Mr. Somers-Keyne was already reaching out for his hat.
'With the utmost pleasure, my dear young friends,' he consented. 'The Milan bar was at one time a hallowed spot to me. Misfortunes of various sorts—but I will not weary you with a relation of my troubles. If Tree rings up, Flora, say that I shall have finished the second act to-night. You can tell him that it is wonderful. Now, gentlemen!'
They left the building together and a few moments later were ensconced in a corner of the bar with a bottle of whisky and some tumblers before them. Lavendale helped his guest bountifully. He had hard work, however, to keep the trend of the conversation away from the subject of Mr. Somers-Keyne's early triumphs upon the stage, which it appeared were numerous and remarkable. With every tumblerful of whisky and soda, indeed, he seemed to grow more forgetful of his home across the way. As he expanded he grew more untidy. His tie slipped, his collar had flown open, his waistcoat was spotted with the liquid which had fallen from the glass in his unsteady efforts to lift it to his lips. His pasty face had become mottled. Lavendale, who had been watching his guest closely, fired a sudden question at him.
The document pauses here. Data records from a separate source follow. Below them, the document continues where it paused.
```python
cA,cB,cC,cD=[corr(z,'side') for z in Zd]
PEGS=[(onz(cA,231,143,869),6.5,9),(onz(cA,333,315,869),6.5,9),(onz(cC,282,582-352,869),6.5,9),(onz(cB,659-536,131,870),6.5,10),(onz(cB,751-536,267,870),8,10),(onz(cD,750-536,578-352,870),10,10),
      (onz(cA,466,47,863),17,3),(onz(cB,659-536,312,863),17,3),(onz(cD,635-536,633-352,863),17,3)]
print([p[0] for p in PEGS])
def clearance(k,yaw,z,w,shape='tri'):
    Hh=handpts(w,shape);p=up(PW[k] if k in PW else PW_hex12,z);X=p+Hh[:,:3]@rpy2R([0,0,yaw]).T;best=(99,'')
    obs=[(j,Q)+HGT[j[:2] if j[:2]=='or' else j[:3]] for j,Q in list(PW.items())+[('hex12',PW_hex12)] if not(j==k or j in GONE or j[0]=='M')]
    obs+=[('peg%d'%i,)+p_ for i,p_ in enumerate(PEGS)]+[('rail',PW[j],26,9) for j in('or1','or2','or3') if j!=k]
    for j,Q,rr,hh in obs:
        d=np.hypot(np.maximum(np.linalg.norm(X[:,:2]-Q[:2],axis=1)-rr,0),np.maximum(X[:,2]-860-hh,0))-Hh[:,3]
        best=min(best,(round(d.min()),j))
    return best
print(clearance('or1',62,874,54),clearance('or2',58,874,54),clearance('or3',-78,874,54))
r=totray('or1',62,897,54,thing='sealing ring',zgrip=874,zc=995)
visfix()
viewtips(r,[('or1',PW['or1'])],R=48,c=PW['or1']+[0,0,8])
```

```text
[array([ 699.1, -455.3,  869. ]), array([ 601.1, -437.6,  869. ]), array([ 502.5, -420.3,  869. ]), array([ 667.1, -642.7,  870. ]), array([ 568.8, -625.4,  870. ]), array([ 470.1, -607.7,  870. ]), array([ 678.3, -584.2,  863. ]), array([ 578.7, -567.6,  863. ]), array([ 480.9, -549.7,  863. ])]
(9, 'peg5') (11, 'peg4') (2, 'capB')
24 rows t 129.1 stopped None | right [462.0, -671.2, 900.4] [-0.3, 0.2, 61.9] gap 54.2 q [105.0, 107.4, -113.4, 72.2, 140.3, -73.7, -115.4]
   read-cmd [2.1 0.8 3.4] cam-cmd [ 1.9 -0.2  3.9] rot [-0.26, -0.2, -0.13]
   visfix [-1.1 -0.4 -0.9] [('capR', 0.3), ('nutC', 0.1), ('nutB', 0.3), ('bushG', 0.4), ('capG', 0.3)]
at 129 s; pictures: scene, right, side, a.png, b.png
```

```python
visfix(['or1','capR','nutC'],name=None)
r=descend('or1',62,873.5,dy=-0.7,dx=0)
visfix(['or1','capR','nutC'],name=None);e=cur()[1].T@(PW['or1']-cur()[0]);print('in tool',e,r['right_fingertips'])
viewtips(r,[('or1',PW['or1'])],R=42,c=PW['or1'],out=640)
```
'You don't happen to know a Miss de Freyne, do you?' he inquired innocently.
The change in the man was wonderful. From a state of maudlin amiability he seemed to be stricken with an emotion of either fear or anger. His eyes narrowed. He set his glass down almost steadily, although he was obliged to breathe heavily several times before he spoke.
'Miss de Freyne,' he repeated. 'What about her?'
Lavendale pointed towards the window behind them.
'Nothing except that when I was in here an hour ago I saw Miss de Freyne's face at the window of that empty suite next to yours,' he said.
Mr. Somers-Keyne rose to his feet. A splendid dignity guided his footsteps and kept his voice steady.
'Sir,' he pronounced, 'I am able to surmise now the reason for your excessive hospitality. I wish you good morning!'
He turned towards the door.
'Mr. Somers-Keyne,' Lavendale began, rising hastily to his feet——
The dramatist waved him away. His gesture, if a little theatrical, was final. The honours remained with him....
Lavendale, a few minutes later, on his way to his luncheon-table in the grill-room, threw his accustomed glance across the room towards the corner which was still possessed of a peculiar interest for him. He paused in the act of taking his place. At her same table, with a little pile of manuscript propped up in front of her, Miss de Freyne was seated, studying the luncheon menu. For a moment he hesitated. Then he rose to his feet and, crossing the room, addressed her.
'Miss de Freyne!'
She glanced up in some surprise. She seemed, indeed, scarcely to recognize him.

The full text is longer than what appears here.